Washington a par ailleurs multiplié ces dernières 48 heures les contacts avec ses partenaires internationaux pour amortir le choc de la possible divulgation de ces documents. Vendredi, la secrétaire d'Etat américaine, Hillary Clinton, a d'ailleurs personnellement décroché son téléphone pour prévenir les dirigeants français, afghans, émiratis, britanniques ou encore chinois du contenu possible des câbles diplomatiques dont le site internet est en possession. «Dans tout le département d'Etat, de hauts responsables entrent en contact avec des pays pour les prévenir», a aussi confié le porte-parole de la diplomatie américaine, Philip Crowley.
Le site Wikileaks, spécialisé dans le renseignement, avait déjà publié vendredi 19 novembre près de 400.000 documents secrets de l'armée américaine sur la guerre en Irak, braquant les projecteurs sur un véritable «bain de sang» en Irak, avec 109.032 morts, dont 60% de civils.
Ses conclusions sont sans appel : la coalition internationale a torturé des prisonniers irakiens et fermé les yeux sur des exactions commises par les forces irakiennes.

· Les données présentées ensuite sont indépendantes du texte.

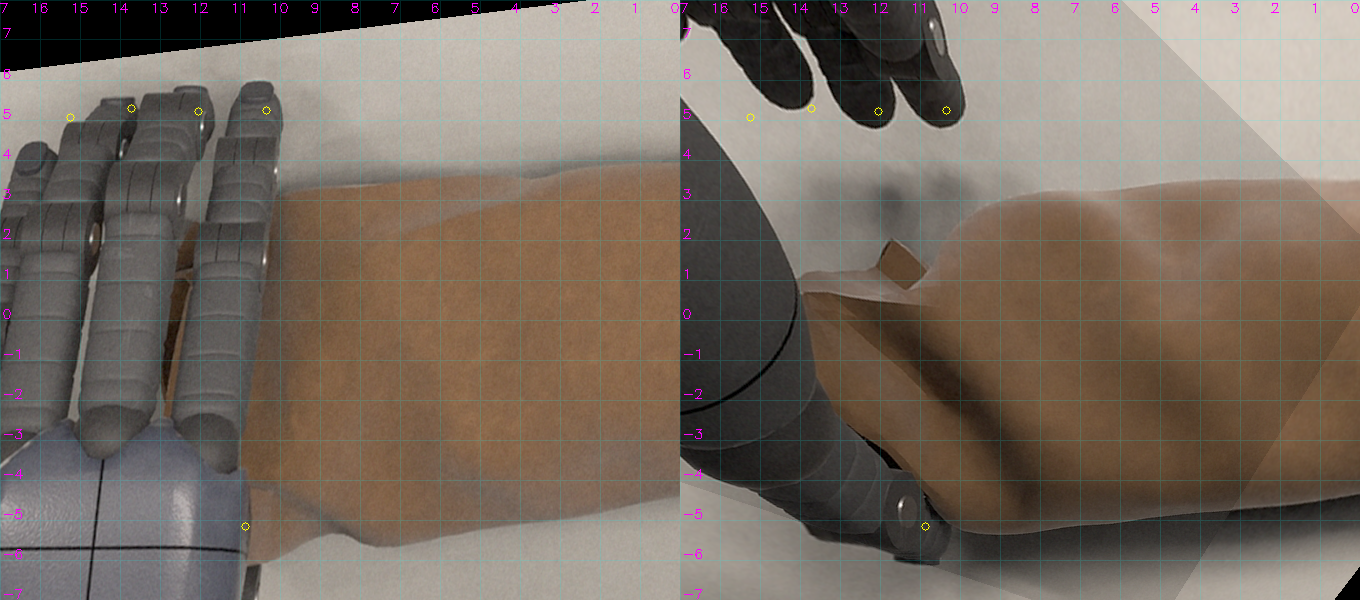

Présentés comme «la plus grosse fuite de documents militaires secrets de l'Histoire», les documents mettent en évidence «de nombreux cas de crimes de guerre qui semblent manifestes de la part des forces américaines, comme le meurtre délibéré de personnes qui tentaient de se rendre».
WikiLeaks évoque le comportement de soldats américains «faisant sauter des bâtiments entiers parce qu'un tireur se trouve sur le toit».

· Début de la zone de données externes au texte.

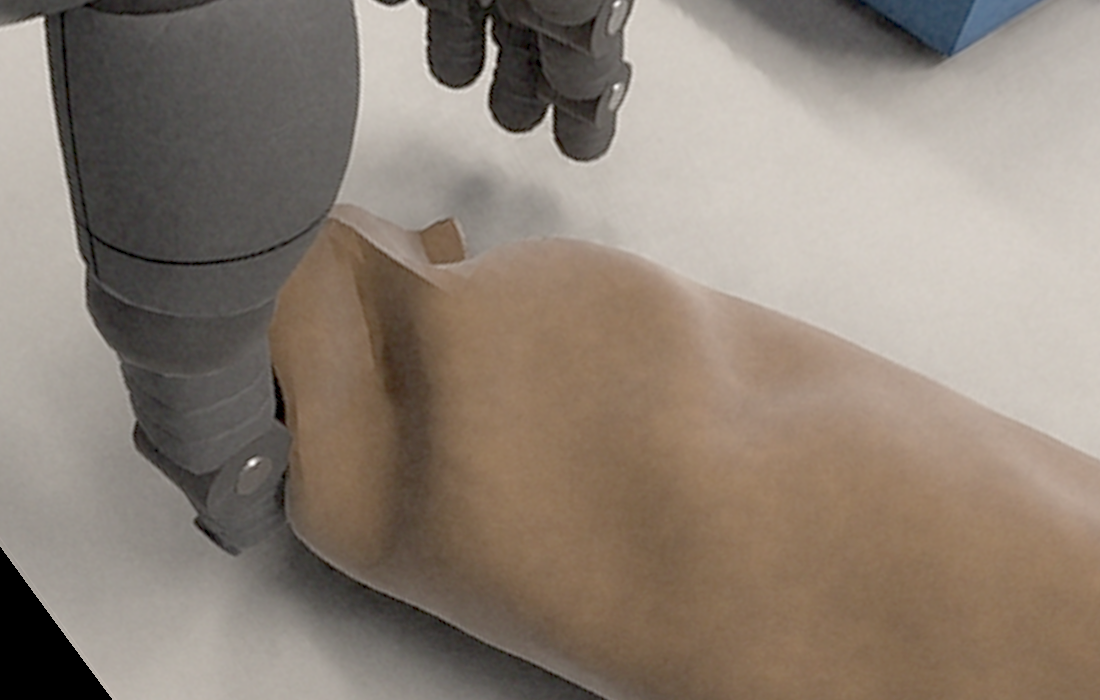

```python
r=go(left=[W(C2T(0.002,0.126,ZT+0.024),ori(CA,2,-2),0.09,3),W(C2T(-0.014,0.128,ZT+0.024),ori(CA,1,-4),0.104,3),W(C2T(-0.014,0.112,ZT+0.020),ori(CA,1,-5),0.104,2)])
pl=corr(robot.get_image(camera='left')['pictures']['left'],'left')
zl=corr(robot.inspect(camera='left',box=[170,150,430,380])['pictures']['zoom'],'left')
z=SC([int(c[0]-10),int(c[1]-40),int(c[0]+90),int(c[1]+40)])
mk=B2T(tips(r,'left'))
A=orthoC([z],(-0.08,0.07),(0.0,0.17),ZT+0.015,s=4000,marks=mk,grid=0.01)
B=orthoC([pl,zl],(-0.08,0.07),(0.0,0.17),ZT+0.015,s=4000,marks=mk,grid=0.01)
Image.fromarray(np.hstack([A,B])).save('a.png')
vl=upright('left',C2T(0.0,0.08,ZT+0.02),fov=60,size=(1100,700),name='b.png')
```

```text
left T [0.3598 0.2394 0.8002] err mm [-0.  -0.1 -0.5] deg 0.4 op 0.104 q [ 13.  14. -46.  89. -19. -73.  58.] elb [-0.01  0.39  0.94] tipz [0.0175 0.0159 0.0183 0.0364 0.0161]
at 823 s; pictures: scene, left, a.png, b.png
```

Les documents révèlent «plus de 300 cas de torture et de violences commis par les forces de la coalition sur des prisonniers», et dénombrent plus d'un millier d'exactions de la part des forces irakiennes.
«On parle de cinq fois plus de morts en Irak, un vrai bain de sang comparé à l'Afghanistan», a assuré sur CNN le fondateur de WikiLeaks, Julian Assange.
Refusant d'entrer dans les détails de ces révélations, la secrétaire d'Etat américaine, Hillary Clinton, a condamné la fuite de tout document pouvant mettre en danger «la vie des soldats et des civils des Etats-Unis et de leurs alliés».
La même ligne a été reprise par le gouvernement britannique, qui a «condamné» une démarche pouvant «représenter un risque pour la vie des troupes britanniques et celles de nos alliés».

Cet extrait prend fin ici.